Rivera Calderón, who emerged as a leader on his team, was invited to work at the student-affairs office, and he was asked to help interview a potential senior hire at the school, along with several returning students who were established leaders on campus. After the interview in late November, the other students joined Rivera Calderón for lunch, which is how he found himself sitting down, for the first time, for a meal in the dining hall that did not include any athletes. The returning students assured him, as they all talked, that their problem was with the administration, not the athletes. But they did wish the athletes wouldn’t segregate themselves so much from the rest of campus. For Rivera Calderón, the message was a huge weight off his shoulders. “I actually realized the returners don’t hate the athletes,” he said. “They actually want to get to know us. I always thought they don’t want us there. That was the moment I realized a lot of people have this whole thing wrong.” Around the same time, someone wrote in chalk on a campus sidewalk: “Your coaches are lying to you. We don’t hate you.”

‘My coach told me we have a lot to learn from these kids. And now I know what he means.’

The last New College party of 2023 (theme: “Nearly Naked”) struck Maya Rish, a freshman on the school newspaper, as a breakthrough. More athletes attended that event than any other, even if they stayed in their own circle, doing a standard dance: hands waving in the air and chanting, “Ay, Ay, Ay!” Nearby, the returning students were dancing in their own way — Rish described it as more like a Grateful Dead scene — but the presence of so many athletes at the party suggested a new degree of openness.
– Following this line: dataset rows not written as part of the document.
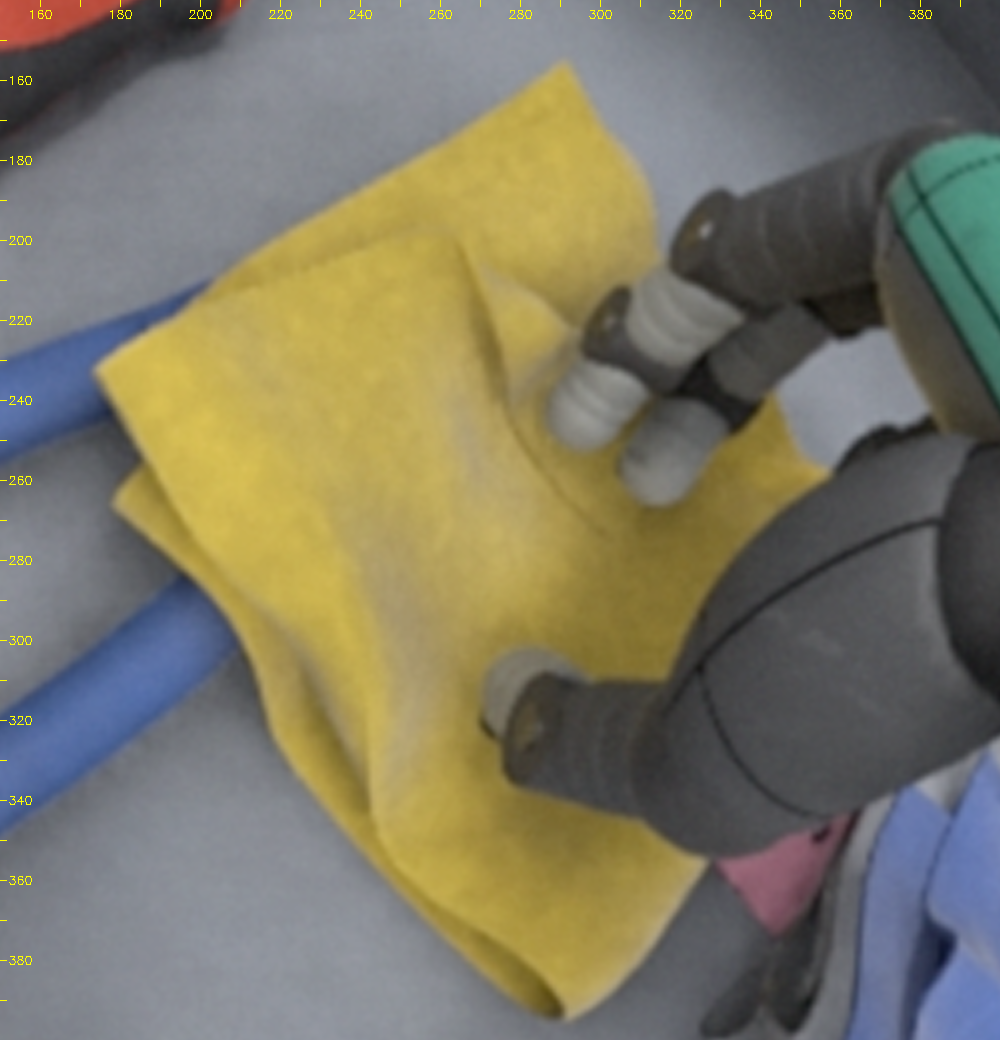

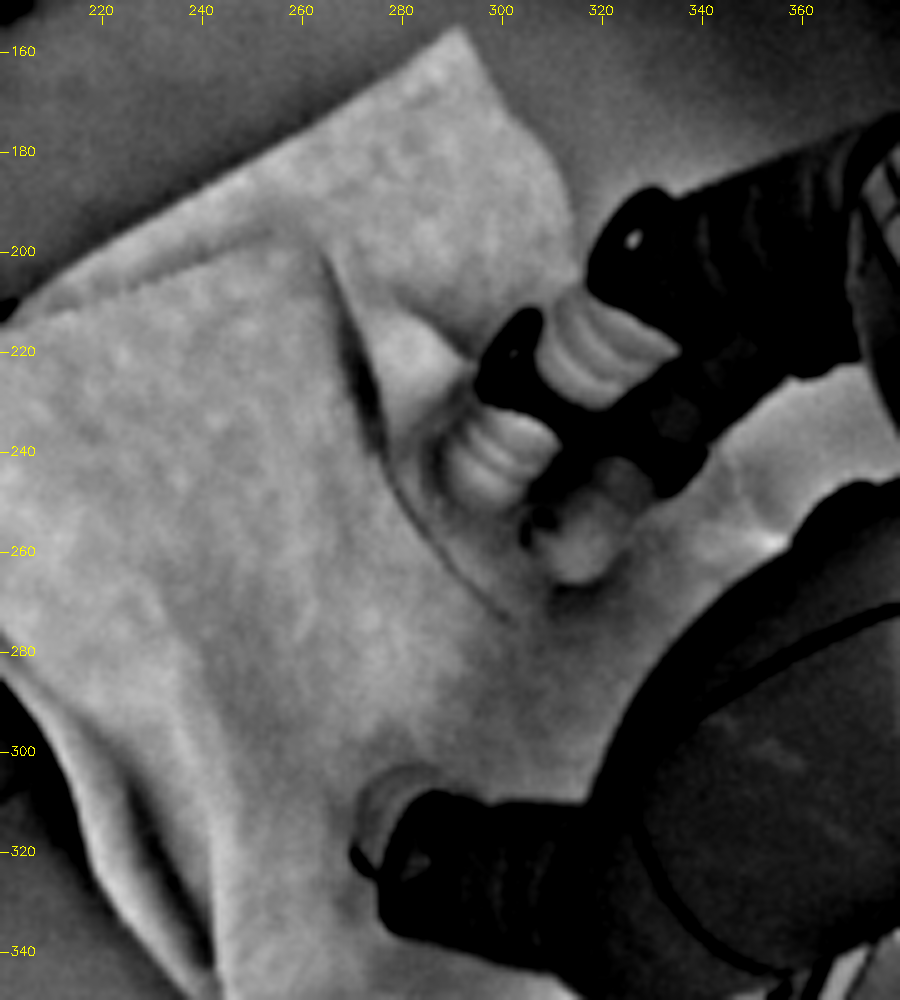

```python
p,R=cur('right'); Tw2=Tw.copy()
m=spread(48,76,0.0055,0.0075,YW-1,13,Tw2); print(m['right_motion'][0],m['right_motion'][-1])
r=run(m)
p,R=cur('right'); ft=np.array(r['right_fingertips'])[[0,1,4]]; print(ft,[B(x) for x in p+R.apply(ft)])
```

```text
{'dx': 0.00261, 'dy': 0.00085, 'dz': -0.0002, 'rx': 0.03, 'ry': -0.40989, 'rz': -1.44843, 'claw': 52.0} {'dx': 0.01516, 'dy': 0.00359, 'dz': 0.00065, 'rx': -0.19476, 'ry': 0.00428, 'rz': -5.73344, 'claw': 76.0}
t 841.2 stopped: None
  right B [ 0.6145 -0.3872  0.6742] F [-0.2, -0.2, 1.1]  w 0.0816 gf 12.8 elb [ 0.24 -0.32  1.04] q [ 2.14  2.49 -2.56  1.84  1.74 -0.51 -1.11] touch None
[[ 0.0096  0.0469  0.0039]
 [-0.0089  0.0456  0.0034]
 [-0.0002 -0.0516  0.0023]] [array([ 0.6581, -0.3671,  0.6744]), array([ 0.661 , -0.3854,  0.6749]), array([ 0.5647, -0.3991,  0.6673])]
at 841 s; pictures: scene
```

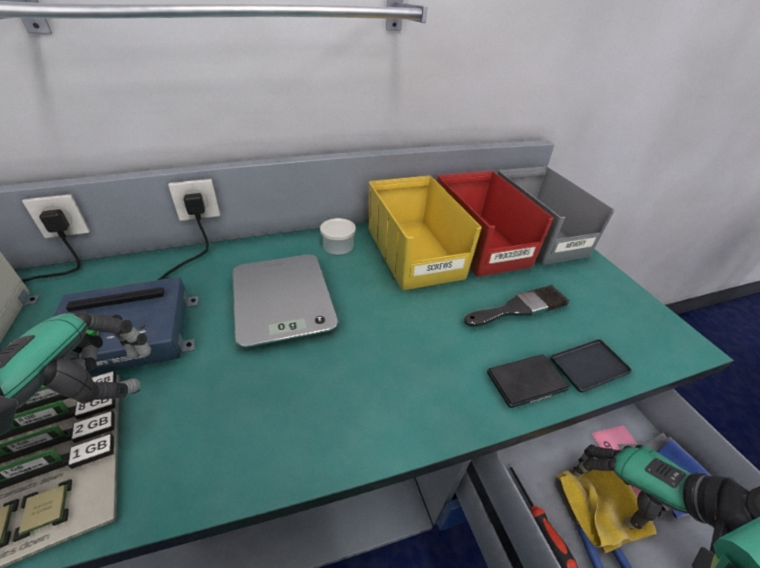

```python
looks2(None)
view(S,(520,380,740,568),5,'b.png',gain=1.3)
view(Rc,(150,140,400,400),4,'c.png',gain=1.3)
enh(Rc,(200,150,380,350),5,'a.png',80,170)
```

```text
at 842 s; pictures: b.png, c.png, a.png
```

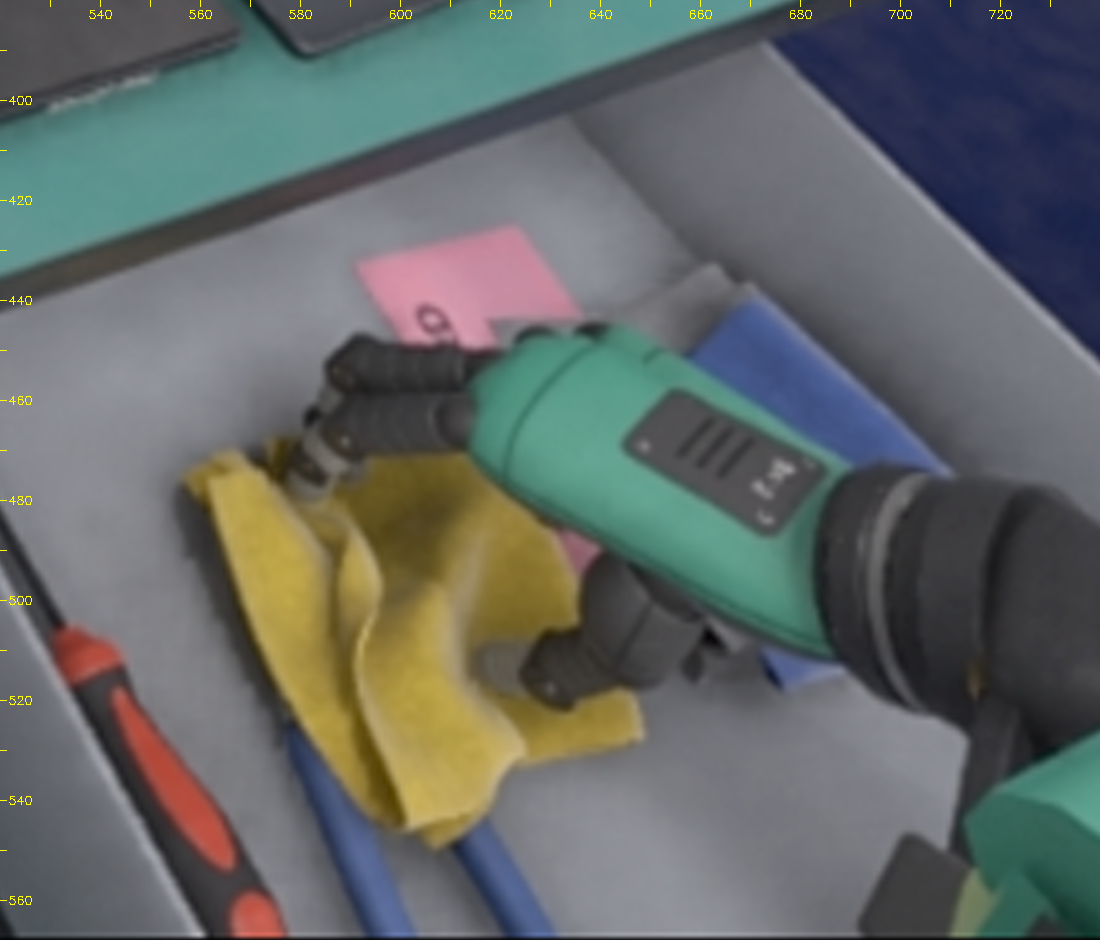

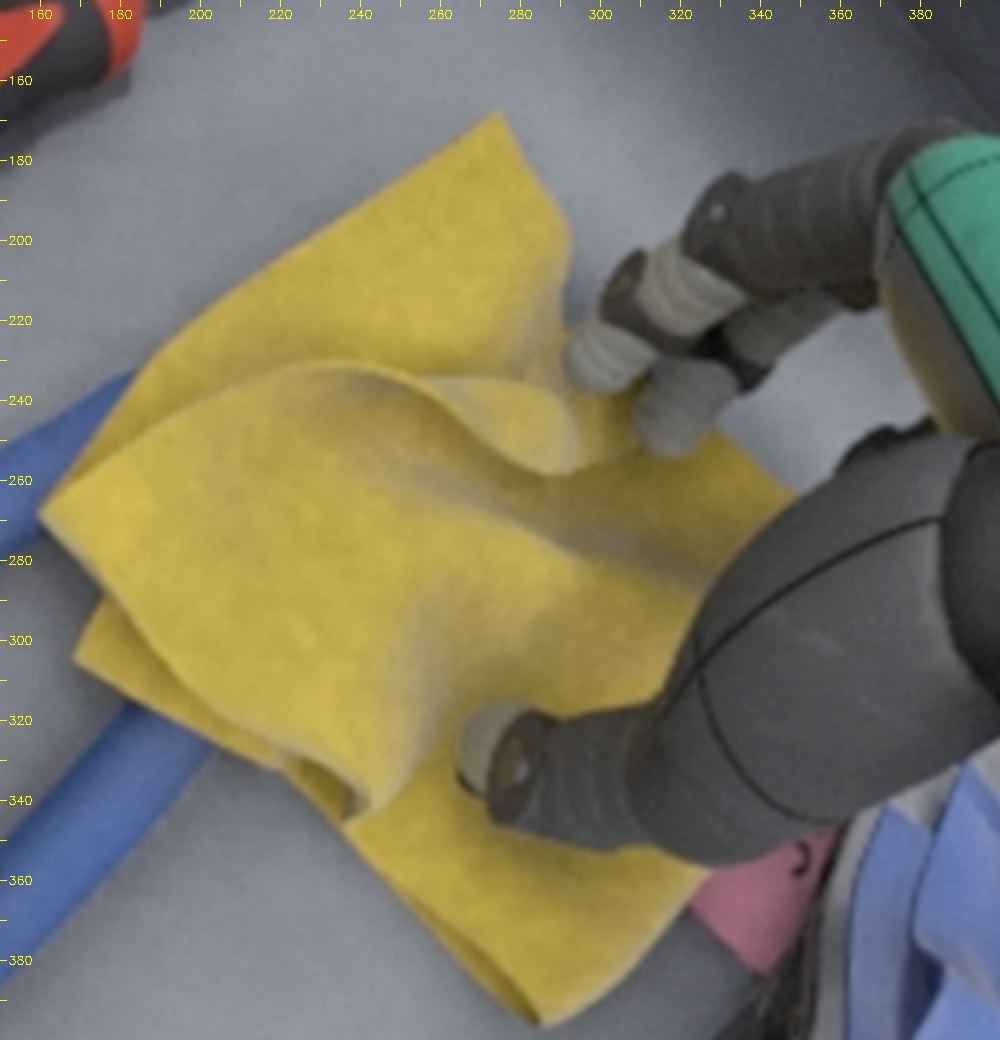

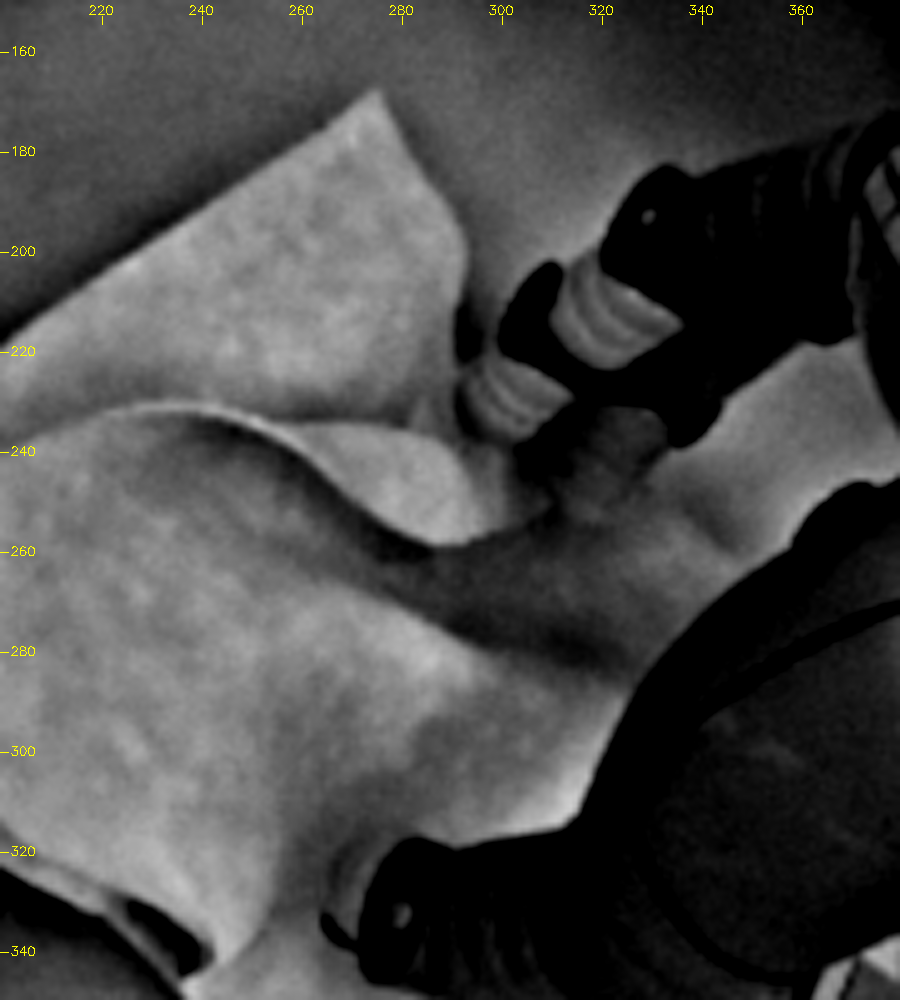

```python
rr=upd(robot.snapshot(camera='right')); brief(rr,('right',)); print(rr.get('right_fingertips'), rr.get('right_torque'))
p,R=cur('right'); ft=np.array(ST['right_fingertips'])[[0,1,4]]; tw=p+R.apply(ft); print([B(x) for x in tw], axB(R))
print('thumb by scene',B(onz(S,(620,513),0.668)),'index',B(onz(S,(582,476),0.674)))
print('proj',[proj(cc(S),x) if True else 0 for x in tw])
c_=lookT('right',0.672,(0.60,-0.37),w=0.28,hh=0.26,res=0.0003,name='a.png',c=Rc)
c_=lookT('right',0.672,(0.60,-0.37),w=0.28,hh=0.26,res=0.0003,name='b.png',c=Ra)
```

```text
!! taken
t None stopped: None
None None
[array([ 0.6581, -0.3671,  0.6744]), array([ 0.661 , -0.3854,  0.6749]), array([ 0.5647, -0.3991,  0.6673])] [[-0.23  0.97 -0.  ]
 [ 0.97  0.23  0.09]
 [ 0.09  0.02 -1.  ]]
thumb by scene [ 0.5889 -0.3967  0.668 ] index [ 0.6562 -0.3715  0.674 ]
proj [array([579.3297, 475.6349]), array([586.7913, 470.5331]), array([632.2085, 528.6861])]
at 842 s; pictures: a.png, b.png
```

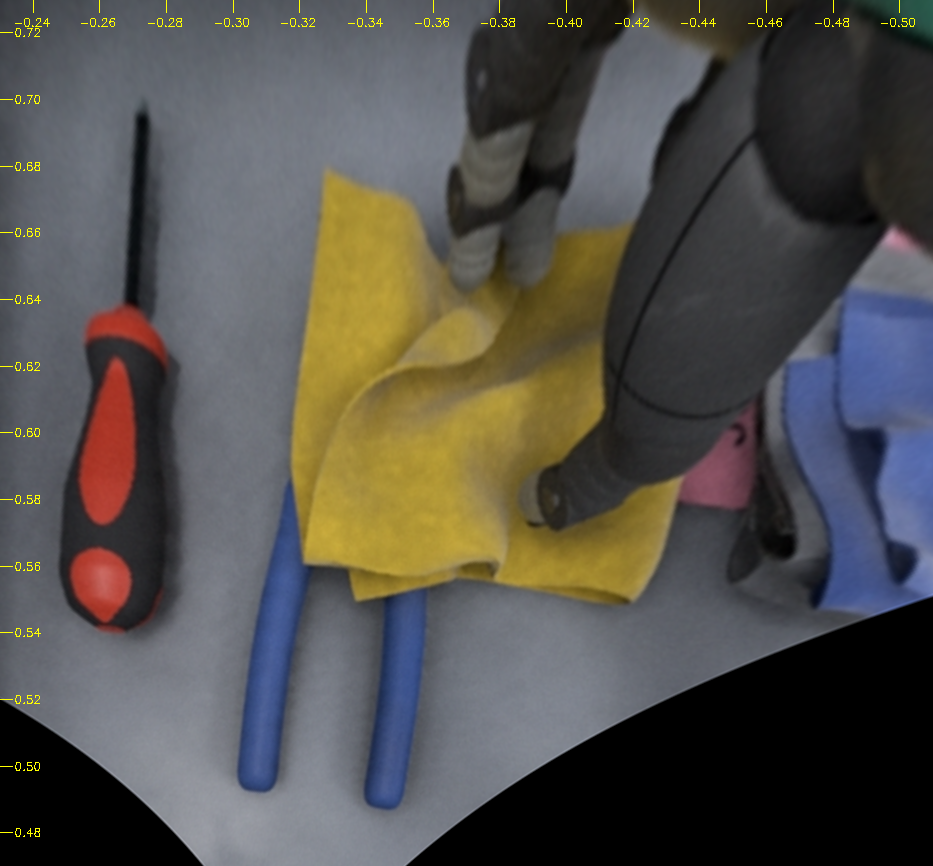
Garcia, the softball player, was happily reigniting her high school interest in theater and set design. As a result, she was one of the rare athletes who was spending a lot of time with returning students, some of whom were fascinated by what she did as a catcher on a softball team, even if it was clear that they didn’t totally understand it. How exactly was softball different from baseball? they asked her. How on Earth did she squat for that long? Was she OK? Their curiosity was touching to her, and a little funny. She answered all their questions, and she knew they came to appreciate her dedication to her sport. Now she wanted the athletes to appreciate a little bit more of what the theater students were about. “I’m going to try to force all the athletes to come to the play,” she told me in January.

If the athletes were changing the school, there were also indications that the school was influencing the athletes. Totten, having no other choice but to switch majors as a senior, had visited a bunch of classes and decided she might be interested in sociology. Her sociology classes were opening her eyes about a lot of things, she told me, like “how once you change your community and your society, your perspectives and your ideas change.” She herself, for example, had a new understanding of the L.G.B.T.Q. community at New College. “I just wasn’t exposed to it — and now that I am, I realize where they’re coming from and why they feel threatened in the world the way they do,” she said. “Just getting yourself out there and exploring, finding new things, is how you’re going to learn and get along with more people.”